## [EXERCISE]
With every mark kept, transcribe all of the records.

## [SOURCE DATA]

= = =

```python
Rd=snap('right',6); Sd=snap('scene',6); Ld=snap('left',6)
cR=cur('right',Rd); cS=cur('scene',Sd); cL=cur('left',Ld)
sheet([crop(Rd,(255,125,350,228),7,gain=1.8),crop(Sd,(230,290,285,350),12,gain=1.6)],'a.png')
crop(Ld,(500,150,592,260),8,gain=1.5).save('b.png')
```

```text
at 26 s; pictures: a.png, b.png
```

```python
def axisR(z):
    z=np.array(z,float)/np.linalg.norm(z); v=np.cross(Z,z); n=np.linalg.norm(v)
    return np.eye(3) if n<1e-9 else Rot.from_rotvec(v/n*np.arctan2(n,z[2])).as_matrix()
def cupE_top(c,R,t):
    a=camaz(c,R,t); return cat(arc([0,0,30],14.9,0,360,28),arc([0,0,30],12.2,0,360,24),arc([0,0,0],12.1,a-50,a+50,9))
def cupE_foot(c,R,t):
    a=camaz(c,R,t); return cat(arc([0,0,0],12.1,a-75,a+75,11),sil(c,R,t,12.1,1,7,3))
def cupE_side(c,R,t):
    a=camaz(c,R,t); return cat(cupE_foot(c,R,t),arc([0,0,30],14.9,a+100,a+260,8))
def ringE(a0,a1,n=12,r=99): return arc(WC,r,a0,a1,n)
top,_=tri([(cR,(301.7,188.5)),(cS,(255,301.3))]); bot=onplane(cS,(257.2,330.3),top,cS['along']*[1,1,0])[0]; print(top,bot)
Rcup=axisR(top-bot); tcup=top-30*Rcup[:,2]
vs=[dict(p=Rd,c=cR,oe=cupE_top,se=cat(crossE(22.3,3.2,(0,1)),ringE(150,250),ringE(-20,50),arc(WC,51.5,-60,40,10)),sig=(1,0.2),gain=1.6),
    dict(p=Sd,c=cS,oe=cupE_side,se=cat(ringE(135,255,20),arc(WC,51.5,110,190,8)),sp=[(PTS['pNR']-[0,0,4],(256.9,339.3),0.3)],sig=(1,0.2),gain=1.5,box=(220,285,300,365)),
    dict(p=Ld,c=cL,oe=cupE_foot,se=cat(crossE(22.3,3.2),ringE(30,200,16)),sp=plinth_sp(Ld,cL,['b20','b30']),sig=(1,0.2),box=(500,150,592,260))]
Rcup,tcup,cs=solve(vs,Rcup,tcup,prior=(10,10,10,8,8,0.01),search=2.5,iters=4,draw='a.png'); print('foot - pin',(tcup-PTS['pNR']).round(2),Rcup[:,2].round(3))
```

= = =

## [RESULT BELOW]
```python
Rd=snap('right',6); Sd=snap('scene',6); Ld=snap('left',6)
cR=cur('right',Rd); cS=cur('scene',Sd); cL=cur('left',Ld)
sheet([crop(Rd,(255,125,350,228),7,gain=1.8),crop(Sd,(230,290,285,350),12,gain=1.6)],'a.png')
crop(Ld,(500,150,592,260),8,gain=1.5).save('b.png')
```

```text
at 26 s; pictures: a.png, b.png
```

```python
def axisR(z):
    z=np.array(z,float)/np.linalg.norm(z); v=np.cross(Z,z); n=np.linalg.norm(v)
    return np.eye(3) if n<1e-9 else Rot.from_rotvec(v/n*np.arctan2(n,z[2])).as_matrix()
def cupE_top(c,R,t):
    a=camaz(c,R,t); return cat(arc([0,0,30],14.9,0,360,28),arc([0,0,30],12.2,0,360,24),arc([0,0,0],12.1,a-50,a+50,9))
def cupE_foot(c,R,t):
    a=camaz(c,R,t); return cat(arc([0,0,0],12.1,a-75,a+75,11),sil(c,R,t,12.1,1,7,3))
def cupE_side(c,R,t):
    a=camaz(c,R,t); return cat(cupE_foot(c,R,t),arc([0,0,30],14.9,a+100,a+260,8))
def ringE(a0,a1,n=12,r=99): return arc(WC,r,a0,a1,n)
top,_=tri([(cR,(301.7,188.5)),(cS,(255,301.3))]); bot=onplane(cS,(257.2,330.3),top,cS['along']*[1,1,0])[0]; print(top,bot)
Rcup=axisR(top-bot); tcup=top-30*Rcup[:,2]
vs=[dict(p=Rd,c=cR,oe=cupE_top,se=cat(crossE(22.3,3.2,(0,1)),ringE(150,250),ringE(-20,50),arc(WC,51.5,-60,40,10)),sig=(1,0.2),gain=1.6),
    dict(p=Sd,c=cS,oe=cupE_side,se=cat(ringE(135,255,20),arc(WC,51.5,110,190,8)),sp=[(PTS['pNR']-[0,0,4],(256.9,339.3),0.3)],sig=(1,0.2),gain=1.5,box=(220,285,300,365)),
    dict(p=Ld,c=cL,oe=cupE_foot,se=cat(crossE(22.3,3.2),ringE(30,200,16)),sp=plinth_sp(Ld,cL,['b20','b30']),sig=(1,0.2),box=(500,150,592,260))]
Rcup,tcup,cs=solve(vs,Rcup,tcup,prior=(10,10,10,8,8,0.01),search=2.5,iters=4,draw='a.png'); print('foot - pin',(tcup-PTS['pNR']).round(2),Rcup[:,2].round(3))
```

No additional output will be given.